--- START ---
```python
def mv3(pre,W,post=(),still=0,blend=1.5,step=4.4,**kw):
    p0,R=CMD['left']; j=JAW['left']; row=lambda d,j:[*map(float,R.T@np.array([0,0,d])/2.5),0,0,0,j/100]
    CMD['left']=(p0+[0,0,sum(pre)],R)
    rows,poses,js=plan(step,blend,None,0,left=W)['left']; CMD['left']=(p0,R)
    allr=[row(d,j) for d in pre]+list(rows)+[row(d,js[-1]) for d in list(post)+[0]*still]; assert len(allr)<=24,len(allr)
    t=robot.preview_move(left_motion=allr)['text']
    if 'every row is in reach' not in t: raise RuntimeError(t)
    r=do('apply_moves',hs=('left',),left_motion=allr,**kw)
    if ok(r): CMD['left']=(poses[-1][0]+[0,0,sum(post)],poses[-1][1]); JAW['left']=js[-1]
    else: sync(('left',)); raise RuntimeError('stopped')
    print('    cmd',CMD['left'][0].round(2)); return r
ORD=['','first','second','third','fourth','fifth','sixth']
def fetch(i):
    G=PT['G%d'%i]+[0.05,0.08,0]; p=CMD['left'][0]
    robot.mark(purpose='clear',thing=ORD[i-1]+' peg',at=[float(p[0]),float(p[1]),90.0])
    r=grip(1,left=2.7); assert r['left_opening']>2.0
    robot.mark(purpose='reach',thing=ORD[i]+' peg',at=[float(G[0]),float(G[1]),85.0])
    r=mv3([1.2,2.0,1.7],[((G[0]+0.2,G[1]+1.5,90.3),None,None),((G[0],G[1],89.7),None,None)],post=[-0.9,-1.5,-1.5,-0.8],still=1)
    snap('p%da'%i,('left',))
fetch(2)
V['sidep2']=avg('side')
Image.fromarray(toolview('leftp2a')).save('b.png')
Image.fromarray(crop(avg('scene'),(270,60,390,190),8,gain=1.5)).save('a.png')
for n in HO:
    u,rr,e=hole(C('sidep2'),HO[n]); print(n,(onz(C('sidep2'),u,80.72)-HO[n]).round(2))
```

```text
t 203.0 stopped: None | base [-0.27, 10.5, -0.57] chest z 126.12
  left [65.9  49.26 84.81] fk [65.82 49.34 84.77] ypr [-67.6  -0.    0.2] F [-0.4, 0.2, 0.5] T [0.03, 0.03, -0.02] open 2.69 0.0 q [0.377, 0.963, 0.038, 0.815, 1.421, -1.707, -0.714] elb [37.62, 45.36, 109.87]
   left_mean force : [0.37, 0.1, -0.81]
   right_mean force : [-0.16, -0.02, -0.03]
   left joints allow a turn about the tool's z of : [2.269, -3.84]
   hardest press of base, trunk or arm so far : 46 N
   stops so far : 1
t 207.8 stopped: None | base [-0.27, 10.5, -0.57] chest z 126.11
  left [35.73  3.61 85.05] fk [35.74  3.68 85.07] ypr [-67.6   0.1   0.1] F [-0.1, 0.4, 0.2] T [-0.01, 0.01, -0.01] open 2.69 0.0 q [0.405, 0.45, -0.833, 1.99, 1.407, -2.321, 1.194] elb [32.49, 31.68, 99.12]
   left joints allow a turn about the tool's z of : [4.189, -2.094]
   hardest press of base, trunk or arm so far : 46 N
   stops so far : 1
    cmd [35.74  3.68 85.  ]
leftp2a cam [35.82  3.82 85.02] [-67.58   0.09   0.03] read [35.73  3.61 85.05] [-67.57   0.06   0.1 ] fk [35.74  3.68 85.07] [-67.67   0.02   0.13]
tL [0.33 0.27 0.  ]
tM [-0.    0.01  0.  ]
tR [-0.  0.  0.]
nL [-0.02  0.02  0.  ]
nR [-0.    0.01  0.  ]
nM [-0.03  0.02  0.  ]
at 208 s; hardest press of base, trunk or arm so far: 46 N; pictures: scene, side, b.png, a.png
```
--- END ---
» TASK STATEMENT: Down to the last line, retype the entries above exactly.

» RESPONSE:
```python
def mv3(pre,W,post=(),still=0,blend=1.5,step=4.4,**kw):
    p0,R=CMD['left']; j=JAW['left']; row=lambda d,j:[*map(float,R.T@np.array([0,0,d])/2.5),0,0,0,j/100]
    CMD['left']=(p0+[0,0,sum(pre)],R)
    rows,poses,js=plan(step,blend,None,0,left=W)['left']; CMD['left']=(p0,R)
    allr=[row(d,j) for d in pre]+list(rows)+[row(d,js[-1]) for d in list(post)+[0]*still]; assert len(allr)<=24,len(allr)
    t=robot.preview_move(left_motion=allr)['text']
    if 'every row is in reach' not in t: raise RuntimeError(t)
    r=do('apply_moves',hs=('left',),left_motion=allr,**kw)
    if ok(r): CMD['left']=(poses[-1][0]+[0,0,sum(post)],poses[-1][1]); JAW['left']=js[-1]
    else: sync(('left',)); raise RuntimeError('stopped')
    print('    cmd',CMD['left'][0].round(2)); return r
ORD=['','first','second','third','fourth','fifth','sixth']
def fetch(i):
    G=PT['G%d'%i]+[0.05,0.08,0]; p=CMD['left'][0]
    robot.mark(purpose='clear',thing=ORD[i-1]+' peg',at=[float(p[0]),float(p[1]),90.0])
    r=grip(1,left=2.7); assert r['left_opening']>2.0
    robot.mark(purpose='reach',thing=ORD[i]+' peg',at=[float(G[0]),float(G[1]),85.0])
    r=mv3([1.2,2.0,1.7],[((G[0]+0.2,G[1]+1.5,90.3),None,None),((G[0],G[1],89.7),None,None)],post=[-0.9,-1.5,-1.5,-0.8],still=1)
    snap('p%da'%i,('left',))
fetch(2)
V['sidep2']=avg('side')
Image.fromarray(toolview('leftp2a')).save('b.png')
Image.fromarray(crop(avg('scene'),(270,60,390,190),8,gain=1.5)).save('a.png')
for n in HO:
    u,rr,e=hole(C('sidep2'),HO[n]); print(n,(onz(C('sidep2'),u,80.72)-HO[n]).round(2))
```

```text
t 203.0 stopped: None | base [-0.27, 10.5, -0.57] chest z 126.12
  left [65.9  49.26 84.81] fk [65.82 49.34 84.77] ypr [-67.6  -0.    0.2] F [-0.4, 0.2, 0.5] T [0.03, 0.03, -0.02] open 2.69 0.0 q [0.377, 0.963, 0.038, 0.815, 1.421, -1.707, -0.714] elb [37.62, 45.36, 109.87]
   left_mean force : [0.37, 0.1, -0.81]
   right_mean force : [-0.16, -0.02, -0.03]
   left joints allow a turn about the tool's z of : [2.269, -3.84]
   hardest press of base, trunk or arm so far : 46 N
   stops so far : 1
t 207.8 stopped: None | base [-0.27, 10.5, -0.57] chest z 126.11
  left [35.73  3.61 85.05] fk [35.74  3.68 85.07] ypr [-67.6   0.1   0.1] F [-0.1, 0.4, 0.2] T [-0.01, 0.01, -0.01] open 2.69 0.0 q [0.405, 0.45, -0.833, 1.99, 1.407, -2.321, 1.194] elb [32.49, 31.68, 99.12]
   left joints allow a turn about the tool's z of : [4.189, -2.094]
   hardest press of base, trunk or arm so far : 46 N
   stops so far : 1
    cmd [35.74  3.68 85.  ]
leftp2a cam [35.82  3.82 85.02] [-67.58   0.09   0.03] read [35.73  3.61 85.05] [-67.57   0.06   0.1 ] fk [35.74  3.68 85.07] [-67.67   0.02   0.13]
tL [0.33 0.27 0.  ]
tM [-0.    0.01  0.  ]
tR [-0.  0.  0.]
nL [-0.02  0.02  0.  ]
nR [-0.    0.01  0.  ]
nM [-0.03  0.02  0.  ]
at 208 s; hardest press of base, trunk or arm so far: 46 N; pictures: scene, side, b.png, a.png
```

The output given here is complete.